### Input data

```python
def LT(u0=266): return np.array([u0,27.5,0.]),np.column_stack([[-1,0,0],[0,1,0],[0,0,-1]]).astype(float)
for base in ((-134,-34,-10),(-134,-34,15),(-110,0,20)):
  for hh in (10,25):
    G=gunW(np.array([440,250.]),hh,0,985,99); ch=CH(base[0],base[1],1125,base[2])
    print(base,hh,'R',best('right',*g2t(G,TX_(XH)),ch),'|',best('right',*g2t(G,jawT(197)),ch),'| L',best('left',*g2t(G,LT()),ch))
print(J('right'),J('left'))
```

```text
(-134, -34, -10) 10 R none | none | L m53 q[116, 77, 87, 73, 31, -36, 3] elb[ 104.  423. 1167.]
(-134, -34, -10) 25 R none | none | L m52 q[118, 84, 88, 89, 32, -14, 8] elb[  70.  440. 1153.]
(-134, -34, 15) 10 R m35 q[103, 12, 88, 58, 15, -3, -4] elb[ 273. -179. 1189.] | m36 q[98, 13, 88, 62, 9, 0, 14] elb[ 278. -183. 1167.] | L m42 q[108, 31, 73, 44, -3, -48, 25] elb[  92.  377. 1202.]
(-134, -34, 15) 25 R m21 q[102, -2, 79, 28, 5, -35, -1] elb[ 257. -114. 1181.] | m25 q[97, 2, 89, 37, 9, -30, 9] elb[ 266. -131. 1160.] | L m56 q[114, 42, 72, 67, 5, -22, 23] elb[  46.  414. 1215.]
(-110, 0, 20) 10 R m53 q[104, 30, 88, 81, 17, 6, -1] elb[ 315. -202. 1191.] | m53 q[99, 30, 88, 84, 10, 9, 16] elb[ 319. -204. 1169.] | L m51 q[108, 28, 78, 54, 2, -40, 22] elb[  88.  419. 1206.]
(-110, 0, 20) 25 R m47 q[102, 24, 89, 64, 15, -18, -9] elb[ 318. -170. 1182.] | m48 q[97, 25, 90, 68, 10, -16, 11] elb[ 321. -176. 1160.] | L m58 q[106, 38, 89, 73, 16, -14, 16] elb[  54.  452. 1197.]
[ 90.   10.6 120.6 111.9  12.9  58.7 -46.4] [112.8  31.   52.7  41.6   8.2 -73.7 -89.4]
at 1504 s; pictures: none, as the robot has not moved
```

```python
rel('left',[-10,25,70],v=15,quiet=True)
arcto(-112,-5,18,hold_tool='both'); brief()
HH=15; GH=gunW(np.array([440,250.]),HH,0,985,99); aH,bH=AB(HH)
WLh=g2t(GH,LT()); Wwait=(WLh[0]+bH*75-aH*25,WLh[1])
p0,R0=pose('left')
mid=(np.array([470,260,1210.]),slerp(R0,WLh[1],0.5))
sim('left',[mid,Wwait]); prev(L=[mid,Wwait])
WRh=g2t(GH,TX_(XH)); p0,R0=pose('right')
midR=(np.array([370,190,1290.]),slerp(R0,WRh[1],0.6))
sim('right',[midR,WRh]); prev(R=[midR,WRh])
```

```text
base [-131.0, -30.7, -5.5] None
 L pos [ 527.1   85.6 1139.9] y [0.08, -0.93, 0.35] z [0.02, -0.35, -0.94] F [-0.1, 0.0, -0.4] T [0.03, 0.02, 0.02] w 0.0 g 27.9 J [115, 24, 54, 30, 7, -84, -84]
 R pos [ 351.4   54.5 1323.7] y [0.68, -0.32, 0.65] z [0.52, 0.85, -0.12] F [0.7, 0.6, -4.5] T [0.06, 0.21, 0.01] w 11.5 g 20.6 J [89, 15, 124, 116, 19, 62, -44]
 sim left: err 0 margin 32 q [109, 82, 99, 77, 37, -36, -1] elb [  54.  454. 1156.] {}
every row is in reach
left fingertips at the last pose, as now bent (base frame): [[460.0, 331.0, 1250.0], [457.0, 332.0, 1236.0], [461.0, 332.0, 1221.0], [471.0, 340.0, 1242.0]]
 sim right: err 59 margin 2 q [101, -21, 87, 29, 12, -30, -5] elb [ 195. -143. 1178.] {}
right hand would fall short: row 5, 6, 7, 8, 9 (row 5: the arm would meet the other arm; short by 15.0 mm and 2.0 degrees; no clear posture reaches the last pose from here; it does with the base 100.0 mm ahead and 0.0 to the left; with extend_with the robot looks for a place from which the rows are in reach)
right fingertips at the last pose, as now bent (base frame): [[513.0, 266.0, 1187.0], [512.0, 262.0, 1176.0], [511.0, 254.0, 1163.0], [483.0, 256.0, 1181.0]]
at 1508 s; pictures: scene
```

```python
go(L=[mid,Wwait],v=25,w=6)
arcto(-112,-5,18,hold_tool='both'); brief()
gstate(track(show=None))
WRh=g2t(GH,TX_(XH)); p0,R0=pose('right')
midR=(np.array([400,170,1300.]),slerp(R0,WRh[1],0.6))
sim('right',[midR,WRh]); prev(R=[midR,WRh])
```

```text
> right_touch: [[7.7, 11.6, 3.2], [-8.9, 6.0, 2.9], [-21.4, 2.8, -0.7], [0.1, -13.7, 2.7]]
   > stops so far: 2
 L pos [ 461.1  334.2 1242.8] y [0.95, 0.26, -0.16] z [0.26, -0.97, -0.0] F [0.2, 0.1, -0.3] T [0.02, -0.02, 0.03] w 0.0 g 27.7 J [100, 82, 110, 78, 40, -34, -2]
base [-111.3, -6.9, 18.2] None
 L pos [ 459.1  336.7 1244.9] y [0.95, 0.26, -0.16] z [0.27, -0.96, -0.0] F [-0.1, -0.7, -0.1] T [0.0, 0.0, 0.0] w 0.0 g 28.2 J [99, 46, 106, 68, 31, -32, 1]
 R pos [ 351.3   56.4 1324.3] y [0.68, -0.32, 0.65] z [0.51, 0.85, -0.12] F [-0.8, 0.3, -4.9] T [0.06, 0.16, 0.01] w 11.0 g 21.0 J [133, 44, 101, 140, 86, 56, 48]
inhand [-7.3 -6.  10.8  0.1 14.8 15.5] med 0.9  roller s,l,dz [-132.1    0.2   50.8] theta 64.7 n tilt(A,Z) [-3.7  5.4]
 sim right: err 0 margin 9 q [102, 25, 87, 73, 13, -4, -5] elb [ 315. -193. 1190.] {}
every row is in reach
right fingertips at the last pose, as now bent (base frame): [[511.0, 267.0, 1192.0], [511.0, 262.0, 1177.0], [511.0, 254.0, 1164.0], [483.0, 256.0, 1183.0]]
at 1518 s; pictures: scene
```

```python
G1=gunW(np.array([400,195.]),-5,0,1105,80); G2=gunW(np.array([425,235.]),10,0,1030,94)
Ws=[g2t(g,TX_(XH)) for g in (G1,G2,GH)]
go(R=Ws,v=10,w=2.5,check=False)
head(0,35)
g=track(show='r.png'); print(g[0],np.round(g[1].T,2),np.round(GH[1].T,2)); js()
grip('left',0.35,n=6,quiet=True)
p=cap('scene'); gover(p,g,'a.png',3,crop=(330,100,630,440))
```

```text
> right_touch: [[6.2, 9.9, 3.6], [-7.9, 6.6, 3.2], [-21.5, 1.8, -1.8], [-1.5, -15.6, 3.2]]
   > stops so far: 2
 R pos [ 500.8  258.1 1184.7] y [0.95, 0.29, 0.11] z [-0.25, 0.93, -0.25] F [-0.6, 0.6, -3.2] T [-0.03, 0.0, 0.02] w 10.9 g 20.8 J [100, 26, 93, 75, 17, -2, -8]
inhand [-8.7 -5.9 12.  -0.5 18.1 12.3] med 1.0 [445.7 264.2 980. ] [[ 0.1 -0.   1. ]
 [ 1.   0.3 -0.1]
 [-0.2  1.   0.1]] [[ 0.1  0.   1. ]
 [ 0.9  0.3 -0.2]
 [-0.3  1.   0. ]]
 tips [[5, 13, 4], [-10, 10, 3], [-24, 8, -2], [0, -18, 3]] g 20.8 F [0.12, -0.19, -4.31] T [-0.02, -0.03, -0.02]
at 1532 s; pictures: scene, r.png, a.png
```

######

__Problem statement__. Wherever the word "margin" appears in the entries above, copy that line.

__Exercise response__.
 sim left: err 0 margin 32 q [109, 82, 99, 77, 37, -36, -1] elb [  54.  454. 1156.] {}
 sim right: err 59 margin 2 q [101, -21, 87, 29, 12, -30, -5] elb [ 195. -143. 1178.] {}
 sim right: err 0 margin 9 q [102, 25, 87, 73, 13, -4, -5] elb [ 315. -193. 1190.] {}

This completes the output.